Virtual Health Care Policy
LAST UPDATED: May 21, 2024
Ontario’s health privacy law, the Personal Health Information Protection Act (“PHIPA”), provides individuals [1] with the right to make choices about, and control how, their personal health information (“PHI”) [2] is collected, used, and disclosed.
This policy governs the manner in which Albano Psychotherapy Professional Corporation, operating as Feelings First Counselling & Wellness, uses, maintains, and discloses PHI. This policy will also provide additional information about the safeguards we have implemented for safeguarding and protecting PHI in our possession, and our protocol in the event of a privacy breach.

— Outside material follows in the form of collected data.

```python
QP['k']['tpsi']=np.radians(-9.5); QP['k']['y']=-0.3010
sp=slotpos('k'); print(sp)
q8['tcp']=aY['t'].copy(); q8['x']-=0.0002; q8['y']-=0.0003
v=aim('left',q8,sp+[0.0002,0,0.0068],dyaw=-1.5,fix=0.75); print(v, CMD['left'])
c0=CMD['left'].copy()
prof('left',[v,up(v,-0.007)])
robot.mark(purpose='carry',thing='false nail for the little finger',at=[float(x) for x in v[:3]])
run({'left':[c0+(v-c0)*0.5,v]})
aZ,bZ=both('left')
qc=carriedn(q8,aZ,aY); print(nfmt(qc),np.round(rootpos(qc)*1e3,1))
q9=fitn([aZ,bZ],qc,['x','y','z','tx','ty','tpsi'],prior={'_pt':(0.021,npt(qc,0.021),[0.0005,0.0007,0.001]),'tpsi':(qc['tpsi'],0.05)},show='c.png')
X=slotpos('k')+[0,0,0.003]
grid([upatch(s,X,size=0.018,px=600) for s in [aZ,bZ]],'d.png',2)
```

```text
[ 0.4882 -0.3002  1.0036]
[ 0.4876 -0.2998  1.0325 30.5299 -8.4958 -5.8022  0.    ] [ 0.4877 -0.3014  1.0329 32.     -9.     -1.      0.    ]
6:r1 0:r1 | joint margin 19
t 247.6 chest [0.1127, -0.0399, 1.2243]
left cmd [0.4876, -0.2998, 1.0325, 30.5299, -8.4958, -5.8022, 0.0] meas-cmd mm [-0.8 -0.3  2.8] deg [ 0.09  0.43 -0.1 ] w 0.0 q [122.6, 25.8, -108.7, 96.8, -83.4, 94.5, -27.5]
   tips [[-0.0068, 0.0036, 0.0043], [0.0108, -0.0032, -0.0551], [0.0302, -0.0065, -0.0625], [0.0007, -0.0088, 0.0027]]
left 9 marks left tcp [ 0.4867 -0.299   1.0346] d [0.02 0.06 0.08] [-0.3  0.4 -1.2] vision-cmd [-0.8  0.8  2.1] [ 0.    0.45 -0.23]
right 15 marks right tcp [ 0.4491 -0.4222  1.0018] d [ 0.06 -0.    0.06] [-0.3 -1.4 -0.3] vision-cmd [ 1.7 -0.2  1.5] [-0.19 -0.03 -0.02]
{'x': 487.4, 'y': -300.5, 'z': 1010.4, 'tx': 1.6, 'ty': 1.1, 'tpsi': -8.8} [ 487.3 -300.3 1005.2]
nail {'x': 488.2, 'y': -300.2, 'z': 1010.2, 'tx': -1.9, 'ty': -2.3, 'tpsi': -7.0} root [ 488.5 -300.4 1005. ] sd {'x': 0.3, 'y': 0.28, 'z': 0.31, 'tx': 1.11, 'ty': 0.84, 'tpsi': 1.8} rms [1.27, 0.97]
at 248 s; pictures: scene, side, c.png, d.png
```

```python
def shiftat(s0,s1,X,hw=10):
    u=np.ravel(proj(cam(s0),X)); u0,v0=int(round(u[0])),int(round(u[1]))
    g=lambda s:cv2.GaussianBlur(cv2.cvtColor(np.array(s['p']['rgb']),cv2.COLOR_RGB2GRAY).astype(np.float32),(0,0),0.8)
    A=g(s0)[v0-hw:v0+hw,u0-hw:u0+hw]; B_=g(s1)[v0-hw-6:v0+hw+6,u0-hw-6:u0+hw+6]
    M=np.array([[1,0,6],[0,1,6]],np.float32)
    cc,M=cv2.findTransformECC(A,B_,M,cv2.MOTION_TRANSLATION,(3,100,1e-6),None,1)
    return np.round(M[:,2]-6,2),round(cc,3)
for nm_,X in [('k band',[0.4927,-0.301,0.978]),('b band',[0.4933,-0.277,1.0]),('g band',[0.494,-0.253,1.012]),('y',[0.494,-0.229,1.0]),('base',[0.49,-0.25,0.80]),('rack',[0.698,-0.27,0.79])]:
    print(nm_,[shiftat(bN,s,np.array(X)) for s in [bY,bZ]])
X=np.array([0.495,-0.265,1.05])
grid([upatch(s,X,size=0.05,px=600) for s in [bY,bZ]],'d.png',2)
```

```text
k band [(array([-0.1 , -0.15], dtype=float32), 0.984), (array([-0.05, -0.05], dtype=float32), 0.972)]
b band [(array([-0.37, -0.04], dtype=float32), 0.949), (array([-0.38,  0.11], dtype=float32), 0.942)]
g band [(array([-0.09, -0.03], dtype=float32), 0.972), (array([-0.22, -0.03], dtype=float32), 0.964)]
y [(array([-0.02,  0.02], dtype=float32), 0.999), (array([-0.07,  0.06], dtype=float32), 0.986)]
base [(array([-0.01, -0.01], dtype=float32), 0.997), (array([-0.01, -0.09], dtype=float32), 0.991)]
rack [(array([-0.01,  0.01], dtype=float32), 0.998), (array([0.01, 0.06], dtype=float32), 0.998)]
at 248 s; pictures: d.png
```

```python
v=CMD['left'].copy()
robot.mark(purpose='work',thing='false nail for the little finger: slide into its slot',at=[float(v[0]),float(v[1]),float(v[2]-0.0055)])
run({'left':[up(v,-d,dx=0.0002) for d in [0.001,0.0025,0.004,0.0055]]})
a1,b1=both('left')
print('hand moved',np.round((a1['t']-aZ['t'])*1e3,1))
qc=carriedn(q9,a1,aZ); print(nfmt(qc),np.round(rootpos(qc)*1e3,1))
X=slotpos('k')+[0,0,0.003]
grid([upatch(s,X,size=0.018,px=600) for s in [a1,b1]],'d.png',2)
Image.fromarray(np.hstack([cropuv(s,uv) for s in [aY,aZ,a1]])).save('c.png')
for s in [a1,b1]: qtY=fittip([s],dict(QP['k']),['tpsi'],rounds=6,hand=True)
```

Safeguards for Protection of PHI
Listed below are various safeguards that we have implemented to protect PHI in our possession and control. We regularly review these safeguards to ensure that we are doing all that we can to protect PHI.
1. Technical safeguards:
Only Feelings First Counselling & Wellness pre-approved email, messaging, or videoconferencing accounts, software, and related equipment that comply with industry standards are used. Feelings First Counselling & Wellness’ HIC and Agents are permitted to use only the @feelingsfirstwellness.ca and will have access to our EMR software system. Our HIC and Agents will limit email communication wherever possible.
Our contractors will avoid the use of CC or BCC features when sending emails, as a means to avoid an accidental breach through accidental CC.
We utilize firewalls and protections against software threats. We encourage all of our contractors to implement adequate firewall and antivirus protection on their electronic devices.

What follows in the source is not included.